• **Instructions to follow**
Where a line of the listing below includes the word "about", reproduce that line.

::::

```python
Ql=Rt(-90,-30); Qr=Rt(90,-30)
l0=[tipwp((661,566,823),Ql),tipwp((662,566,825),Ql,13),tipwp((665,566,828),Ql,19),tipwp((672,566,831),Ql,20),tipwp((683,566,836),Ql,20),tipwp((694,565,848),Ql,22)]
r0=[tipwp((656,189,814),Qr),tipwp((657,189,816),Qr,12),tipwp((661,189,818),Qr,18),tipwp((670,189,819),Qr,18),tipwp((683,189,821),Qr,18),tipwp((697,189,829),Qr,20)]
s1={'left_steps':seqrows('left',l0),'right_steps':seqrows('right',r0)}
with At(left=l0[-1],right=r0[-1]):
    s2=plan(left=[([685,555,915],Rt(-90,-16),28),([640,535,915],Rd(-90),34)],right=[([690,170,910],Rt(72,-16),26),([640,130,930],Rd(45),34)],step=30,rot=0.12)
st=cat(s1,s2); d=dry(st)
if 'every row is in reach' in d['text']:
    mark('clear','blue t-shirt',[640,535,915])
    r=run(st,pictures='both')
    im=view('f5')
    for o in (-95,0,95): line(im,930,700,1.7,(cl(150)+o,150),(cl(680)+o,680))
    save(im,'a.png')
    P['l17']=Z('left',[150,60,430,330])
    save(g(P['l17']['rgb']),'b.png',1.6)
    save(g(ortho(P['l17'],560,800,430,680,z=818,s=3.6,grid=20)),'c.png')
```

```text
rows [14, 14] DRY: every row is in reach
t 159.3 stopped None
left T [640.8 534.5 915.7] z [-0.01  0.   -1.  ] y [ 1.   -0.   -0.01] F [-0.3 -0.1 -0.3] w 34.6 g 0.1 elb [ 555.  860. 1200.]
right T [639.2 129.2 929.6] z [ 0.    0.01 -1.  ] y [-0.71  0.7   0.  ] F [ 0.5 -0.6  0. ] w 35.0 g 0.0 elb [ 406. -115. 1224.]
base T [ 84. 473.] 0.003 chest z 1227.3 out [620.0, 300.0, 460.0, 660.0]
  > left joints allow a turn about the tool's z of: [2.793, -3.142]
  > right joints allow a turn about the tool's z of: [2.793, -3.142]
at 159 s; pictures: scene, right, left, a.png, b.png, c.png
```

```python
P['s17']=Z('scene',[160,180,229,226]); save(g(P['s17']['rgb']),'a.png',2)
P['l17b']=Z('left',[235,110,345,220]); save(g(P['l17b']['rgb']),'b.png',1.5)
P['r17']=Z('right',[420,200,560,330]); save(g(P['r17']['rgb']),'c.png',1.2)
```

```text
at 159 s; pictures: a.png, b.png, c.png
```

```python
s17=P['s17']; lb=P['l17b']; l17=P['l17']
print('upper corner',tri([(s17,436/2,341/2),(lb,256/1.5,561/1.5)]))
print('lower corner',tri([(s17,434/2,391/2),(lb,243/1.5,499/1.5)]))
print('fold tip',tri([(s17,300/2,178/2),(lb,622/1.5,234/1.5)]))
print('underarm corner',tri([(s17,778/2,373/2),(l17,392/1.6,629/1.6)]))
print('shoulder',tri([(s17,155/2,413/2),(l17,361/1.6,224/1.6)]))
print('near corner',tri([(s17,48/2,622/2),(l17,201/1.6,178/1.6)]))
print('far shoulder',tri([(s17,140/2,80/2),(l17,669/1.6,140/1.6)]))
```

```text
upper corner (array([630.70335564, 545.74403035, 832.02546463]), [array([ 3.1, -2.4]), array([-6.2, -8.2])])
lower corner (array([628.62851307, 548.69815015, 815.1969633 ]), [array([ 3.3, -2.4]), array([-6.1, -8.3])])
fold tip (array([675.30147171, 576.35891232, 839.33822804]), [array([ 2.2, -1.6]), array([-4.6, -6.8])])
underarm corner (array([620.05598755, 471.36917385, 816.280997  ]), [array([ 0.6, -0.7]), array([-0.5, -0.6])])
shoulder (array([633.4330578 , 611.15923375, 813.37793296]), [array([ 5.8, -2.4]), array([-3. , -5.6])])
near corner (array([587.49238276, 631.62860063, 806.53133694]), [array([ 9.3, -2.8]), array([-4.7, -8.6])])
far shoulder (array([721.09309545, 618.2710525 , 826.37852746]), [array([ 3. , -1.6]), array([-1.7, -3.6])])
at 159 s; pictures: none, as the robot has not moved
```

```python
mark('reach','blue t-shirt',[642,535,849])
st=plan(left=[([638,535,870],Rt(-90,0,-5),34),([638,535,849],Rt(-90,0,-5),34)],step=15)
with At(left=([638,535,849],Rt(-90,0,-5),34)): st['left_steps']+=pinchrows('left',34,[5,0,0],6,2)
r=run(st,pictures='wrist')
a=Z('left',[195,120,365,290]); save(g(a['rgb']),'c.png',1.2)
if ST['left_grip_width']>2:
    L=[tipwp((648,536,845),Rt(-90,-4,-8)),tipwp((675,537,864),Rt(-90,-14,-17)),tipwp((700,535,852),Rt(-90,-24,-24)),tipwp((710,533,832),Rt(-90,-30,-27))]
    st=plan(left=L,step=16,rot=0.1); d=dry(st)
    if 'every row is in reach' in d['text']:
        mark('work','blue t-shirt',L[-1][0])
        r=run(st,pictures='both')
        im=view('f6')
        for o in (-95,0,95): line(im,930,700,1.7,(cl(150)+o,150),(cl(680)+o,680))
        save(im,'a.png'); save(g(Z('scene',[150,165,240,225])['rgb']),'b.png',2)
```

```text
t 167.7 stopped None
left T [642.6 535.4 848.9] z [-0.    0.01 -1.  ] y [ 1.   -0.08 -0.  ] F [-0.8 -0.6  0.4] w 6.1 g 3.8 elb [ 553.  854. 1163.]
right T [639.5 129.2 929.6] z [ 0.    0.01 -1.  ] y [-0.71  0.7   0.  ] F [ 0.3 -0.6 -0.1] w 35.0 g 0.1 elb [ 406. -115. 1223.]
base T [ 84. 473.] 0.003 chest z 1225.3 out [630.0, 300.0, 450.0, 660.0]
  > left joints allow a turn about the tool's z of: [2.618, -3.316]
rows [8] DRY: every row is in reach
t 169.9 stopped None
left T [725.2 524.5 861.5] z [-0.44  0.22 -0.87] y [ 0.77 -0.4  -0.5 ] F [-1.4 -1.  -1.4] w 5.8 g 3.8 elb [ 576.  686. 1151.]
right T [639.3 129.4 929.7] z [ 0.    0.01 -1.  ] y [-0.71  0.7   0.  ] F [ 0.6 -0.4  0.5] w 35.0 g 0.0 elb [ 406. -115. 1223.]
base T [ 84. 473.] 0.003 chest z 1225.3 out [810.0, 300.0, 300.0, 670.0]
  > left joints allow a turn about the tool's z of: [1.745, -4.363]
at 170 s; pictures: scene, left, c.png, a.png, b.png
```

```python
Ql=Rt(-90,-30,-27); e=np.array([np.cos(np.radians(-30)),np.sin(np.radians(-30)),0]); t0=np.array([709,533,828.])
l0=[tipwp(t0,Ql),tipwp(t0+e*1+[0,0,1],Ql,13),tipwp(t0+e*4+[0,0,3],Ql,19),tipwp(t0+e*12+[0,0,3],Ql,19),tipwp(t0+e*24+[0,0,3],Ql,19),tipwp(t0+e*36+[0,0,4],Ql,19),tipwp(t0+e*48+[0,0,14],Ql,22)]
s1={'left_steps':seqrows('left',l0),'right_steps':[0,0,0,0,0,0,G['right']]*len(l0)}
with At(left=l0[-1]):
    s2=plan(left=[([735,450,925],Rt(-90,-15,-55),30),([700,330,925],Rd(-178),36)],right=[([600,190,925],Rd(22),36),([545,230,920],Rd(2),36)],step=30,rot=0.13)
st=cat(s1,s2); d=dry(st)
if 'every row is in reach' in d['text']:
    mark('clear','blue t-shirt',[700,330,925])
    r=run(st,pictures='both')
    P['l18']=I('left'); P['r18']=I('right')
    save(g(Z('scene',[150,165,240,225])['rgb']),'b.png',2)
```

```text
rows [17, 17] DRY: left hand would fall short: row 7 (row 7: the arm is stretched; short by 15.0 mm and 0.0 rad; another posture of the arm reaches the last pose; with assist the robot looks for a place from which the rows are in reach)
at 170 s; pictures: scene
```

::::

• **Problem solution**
  > left joints allow a turn about the tool's z of: [2.793, -3.142]
  > right joints allow a turn about the tool's z of: [2.793, -3.142]
  > left joints allow a turn about the tool's z of: [2.618, -3.316]
  > left joints allow a turn about the tool's z of: [1.745, -4.363]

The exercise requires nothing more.